Bitcoin-Ausverkauf durch Long-Positionen getrieben, sagt der CIO von Bitwise
Der Bitcoin-Ausverkauf löst eine Debatte aus, doch Matt Hougan von Bitwise meint, der Rückgang spiegele ein normales Zyklusverhalten wider und sei kein koordinierter Abverkauf.

Kurzzusammenfassung
Zusammenfassung ist KI-generiert, von der Redaktion überprüft.
Bitcoin fiel im Februar 2026 stark und rutschte von 90.000 auf 63.000 US-Dollar ab.
Laut Matt Hougan, CIO von Bitwise, wurde der Rückgang durch Gewinnmitnahmen von Langzeitaktionären verursacht.
On-Chain-Daten von Glassnode und CryptoQuant zeigen einen Anstieg der Bewegungen ruhender Coins um 15 %.
Historische Zyklen legen nahe, dass ähnlichen Ausverkäufen stets starke Erholungen folgten.
Bitcoins scharfer Rückgang im Februar 2026 hat Investoren verunsichert und erneut Diskussionen über mögliche Marktmanipulation ausgelöst. Der Preis fiel innerhalb kurzer Zeit von nahezu 90.000 US-Dollar auf rund 63.000 US-Dollar. In sozialen Netzwerken machten schnell Vorwürfe die Runde, große Marktteilnehmer würden den Kurs gezielt nach unten drücken. Matt Hougan, Chief Investment Officer bei Bitwise Asset Management, weist diese Theorien jedoch zurück. Seiner Einschätzung nach wurde der jüngste Bitcoin-Abverkauf von langfristigen Anlegern getragen, die Gewinne realisierten – nicht von koordinierten Verkäufen.
Bitcoin-Abverkauf durch langfristige Halter ausgelöst
Laut Hougan spiegelt der Kursrückgang von Bitcoin einen natürlichen Zyklus wider, keine Manipulation. Viele Investoren, die Bitcoin vor Jahren gekauft haben, erzielten erhebliche Gewinne, als der Preis in Richtung 90.000 US-Dollar stieg. Für diese Halter ist es wirtschaftlich sinnvoll, einen Teil ihrer Position zu verkaufen.

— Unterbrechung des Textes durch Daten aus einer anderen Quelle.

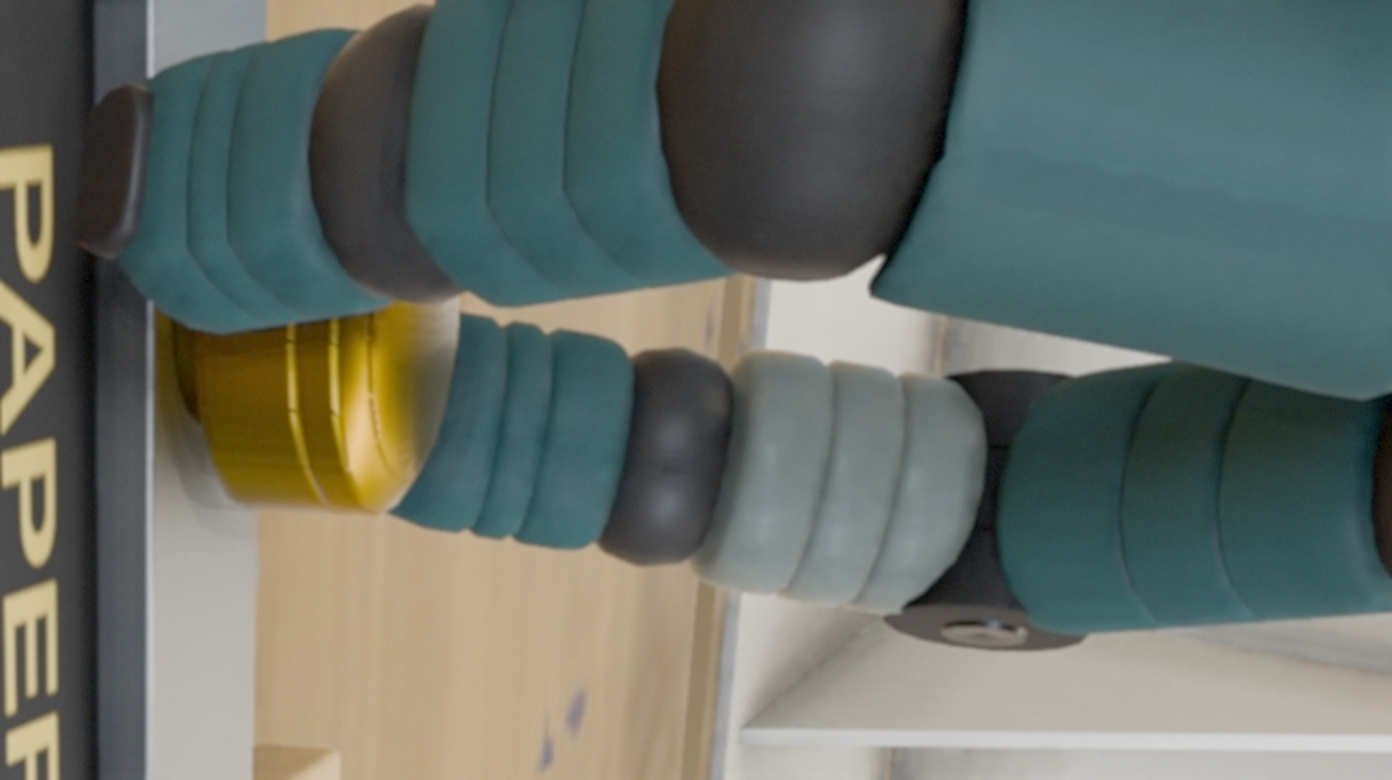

Wenn langfristige Anleger beginnen auszusteigen, kann die Wirkung erheblich sein. Große Angebotsmengen gelangen auf den Markt und drücken den Preis. Hougan zufolge ist ein solches Verhalten nach starken Rallyes üblich. Es braucht dafür keine verborgene Gruppe, die den Markt steuert. Vielmehr reagieren Investoren auf günstige Gelegenheiten.
On-Chain-Daten stützen diese Erklärung
Blockchain-Daten scheinen diese Sichtweise zu untermauern. Die Analysefirmen Glassnode und CryptoQuant berichten seit Ende Januar 2026 von einem Anstieg um 15 % bei Bewegungen von Coins, die zuvor mehr als ein Jahr inaktiv waren.
Dieser Anstieg deutet darauf hin, dass ältere Wallets begannen, Bitcoin zu bewegen, als die Preise ihren Höhepunkt erreichten. Bewegungen ruhender Coins gelten häufig als Signal für Gewinnmitnahmen erfahrener Anleger. Die Daten zeigen keine Hinweise auf plötzliche, koordinierte Abverkäufe. Stattdessen sprechen sie für schrittweise Verkäufe durch langfristige Investoren, die auf höhere Preise gewartet hatten.
Anzeichen dafür, dass Bitcoin nahe einem Boden sein könnte
Hougan hält es für möglich, dass Bitcoin derzeit einen Boden ausbildet. Er verweist auf ähnliche Muster in den Jahren 2018 und 2022. In diesen Zyklen folgten auf starke Verkäufe durch langfristige Halter innerhalb von zwei Monaten Erholungen von durchschnittlich rund 35 %.
Auch wenn kein Zyklus dem anderen gleicht, gibt der historische Verlauf einigen Investoren Hoffnung. Bitcoin hat häufig kräftige Korrekturen durchlaufen, bevor der Aufwärtstrend wieder aufgenommen wurde. Hougans Einschätzung legt nahe, dass der jüngste Rückgang eher eine Bereinigungsphase als ein struktureller Bruch ist.
Wie immer bleiben die Märkte unsicher. Sollte sich das frühere Verhalten jedoch als Orientierung erweisen, könnte die aktuelle Schwäche von Bitcoin den Grundstein für die nächste Erholungsphase legen.